XX - Une arrivée en vacances mouvementée

Mon frère Claude, étant encore célibataire, travaillait à Saint-Etienne dans une usine comme mécanicien ajusteur. Chaque année au mois d’août, pendant ses congés, il venait passer quelques jours chez nous en Cévennes dans la maison familiale. Il effectuait le trajet en vélomoteur, et par la suite en moto.

Ensuite, comme il venait d’acquérir une voiture d’occasion (une 4CV Renault, je crois), il pensa faire la route plus confortablement, et en profiterait pour amener notre neveu Robert, qui avait sept ou huit ans. Robert était le fils aîné de ma soeur Odile, qui habitait également Saint-Etienne. Nous les attendions au début de l’après-midi, comme Claude nous l’avait confirmé par courrier.

Je venais de faire une légère sieste et j’étais sorti sur le pas de la porte pour avoir un peu de fraîcheur, car le temps était très lourd. J’entendis un coup de klaxon qui résonnait dans le lointain. Je compris que nos voyageurs n’étaient pas loin. Je grimpais les marches qui conduisent à la magnanerie, d’où l’on découvre en amont la route sur plusieurs centaines de mètres. En effet, la voiture émergeait d’un léger virage, et descendait la pente, mais à une allure folle. Il faut souligner qu’à cette époque, la route était étroite et non goudronnée.
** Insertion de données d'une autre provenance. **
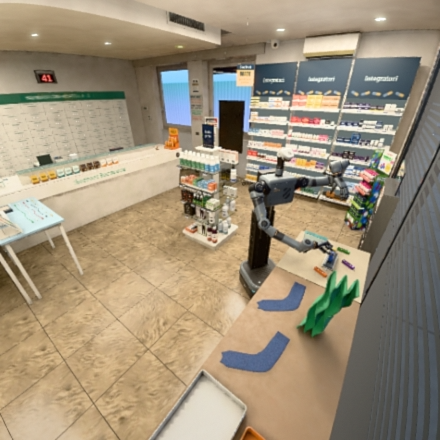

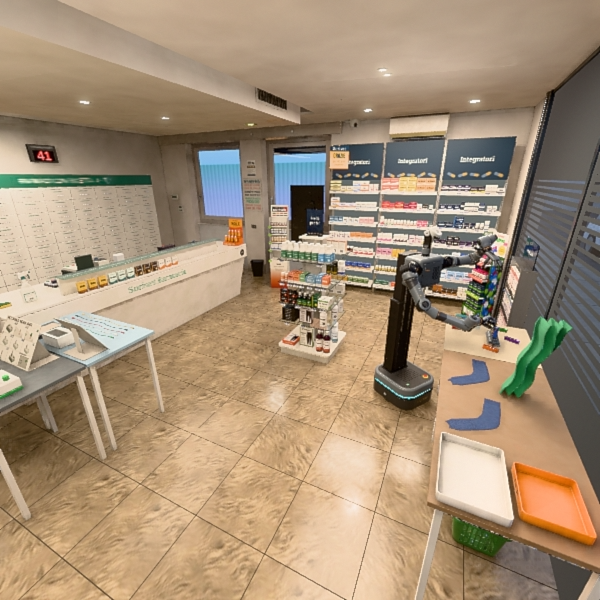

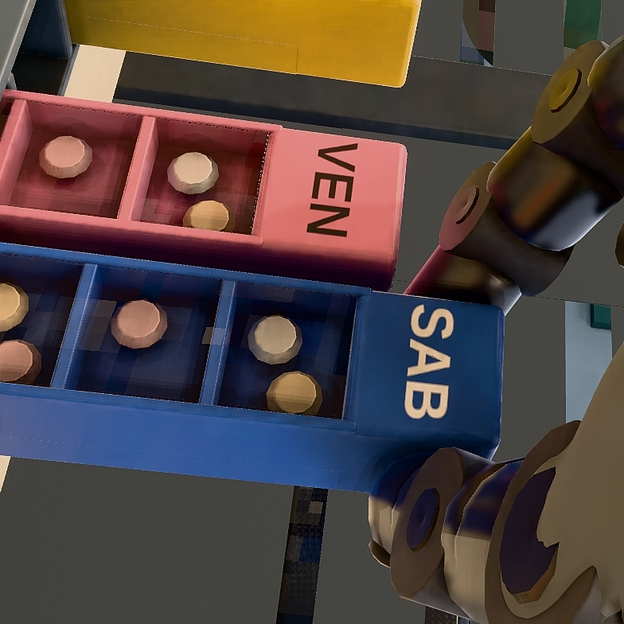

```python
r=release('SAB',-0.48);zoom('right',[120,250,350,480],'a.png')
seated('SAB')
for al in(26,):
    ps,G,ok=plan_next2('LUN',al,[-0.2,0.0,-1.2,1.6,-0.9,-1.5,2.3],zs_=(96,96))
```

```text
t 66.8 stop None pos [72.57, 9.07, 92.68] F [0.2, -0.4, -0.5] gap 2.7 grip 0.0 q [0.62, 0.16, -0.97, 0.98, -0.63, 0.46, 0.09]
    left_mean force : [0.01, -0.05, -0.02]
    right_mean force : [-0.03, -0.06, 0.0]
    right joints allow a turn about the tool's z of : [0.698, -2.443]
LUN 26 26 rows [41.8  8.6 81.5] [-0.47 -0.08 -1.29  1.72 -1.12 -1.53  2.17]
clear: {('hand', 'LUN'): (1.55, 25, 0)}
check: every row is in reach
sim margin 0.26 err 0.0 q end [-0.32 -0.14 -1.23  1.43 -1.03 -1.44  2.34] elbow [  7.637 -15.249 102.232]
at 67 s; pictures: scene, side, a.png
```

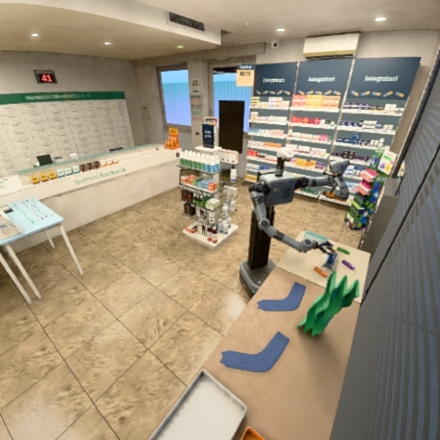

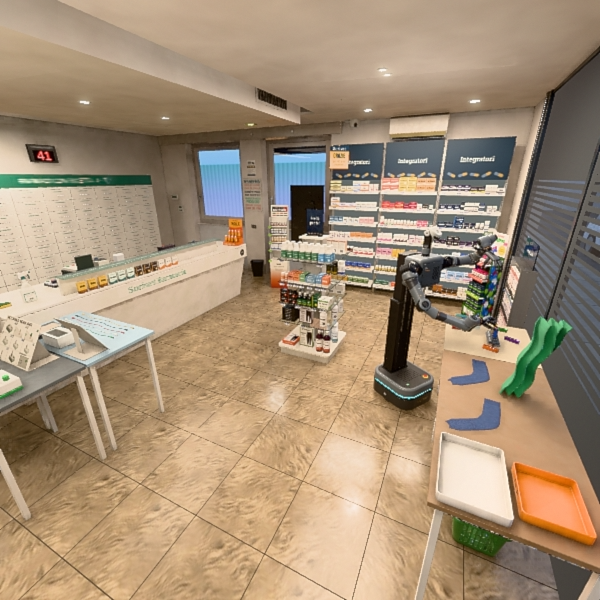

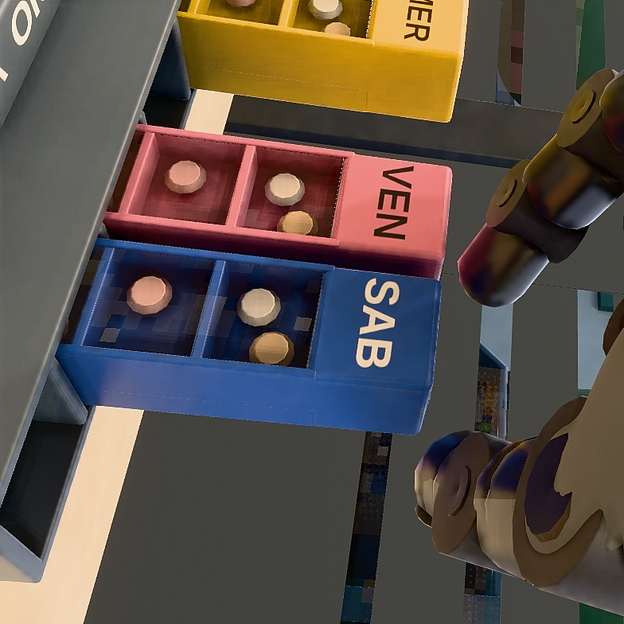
J’étais surpris et étonné d’une telle vitesse, vu l’aspect du chemin, lorsque j’aperçus l’auto se mettre tout à coup en travers de la route, se cabrer et disparaître dans le ravin au milieu d’un bosquet de chênes. Ce spectacle hallucinant fut accompagné d’un bruit sourd, et puis, plus rien.

Je restais sans réaction, dans ma tête défilaient les pires choses. Je les voyais tous les deux écrabouillés sous la voiture. Mes parents, qui étaient sortis eux aussi, comprirent vite ce qui venait de se passer. Nous nous mîmes à courir en direction de l’accident. Il y avait deux ou trois cents mètres à parcourir en pleine côte. J’avais les jambes coupées, malgré mes efforts, je n’arrivais pas à avancer très vite. Quant aux parents, ils faisaient du surplace. Arrivé sur les lieux, je vis d’abord le véhicule tout disloqué. Il était aplati sur un tas de branchages, les portières étaient grandes ouvertes. J’entendais remuer tout à côté, dans les chênes. J’aperçus mon frère Claude qui tournait dans tous les sens, cherchant quelque chose. Je l’appelai pour avoir des nouvelles. «Je n’ai rien, me dit-il, Robert n’est pas avec moi. Je suis en train de chercher des melons qu’Odile m‘avait donnés pour vous remettre. J’en ai trouvé deux, mais il manque le troisième». Evidemment, je compris tout de suite qu’il était choqué, mais miraculeusement indemne. Sans plus tarder, j’annonçai la bonne nouvelle aux parents qui, du coup, retrouvèrent leurs jambes de vingt ans. Parfois, la chance vous sourit, et ce fut le cas pour Claude. Tout d’abord, Robert décida au dernier moment d’attendre ses parents. Quant à Claude, nous nous sommes demandés pendant longtemps comment il n’avait pas eu la moindre égratignure après une telle chute. Je suppose qu’il fut éjecté de la voiture avant le dernier choc, qui fut à son tout amorti par du bois de chêne récemment entassé juste à cet endroit.

La voiture étant inutilisable partit à la casse au plus vite. Quant à Claude, ayant récupéré ses fruits, sa valise et son contenu, qui s’était éparpillé dans la nature, il ne comprenait pas ce qui lui était arrivé. J’ai dit que la route était mauvaise. Comme il roulait trop vite, il a dû rencontrer une petite ornière qui a fait dévier la voiture vers la gauche et heurter violemment le talus de pierres. Du coup, l’auto s’est mise en travers et est partie à reculons dans le ravin, pour atterrir plusieurs mètres plus bas sur le tas de branches qui servir d’amortisseur.

Mais quelle frayeur avons-nous pu avoir! C’est bien la plus grande peur que j’ai eue de ma vie.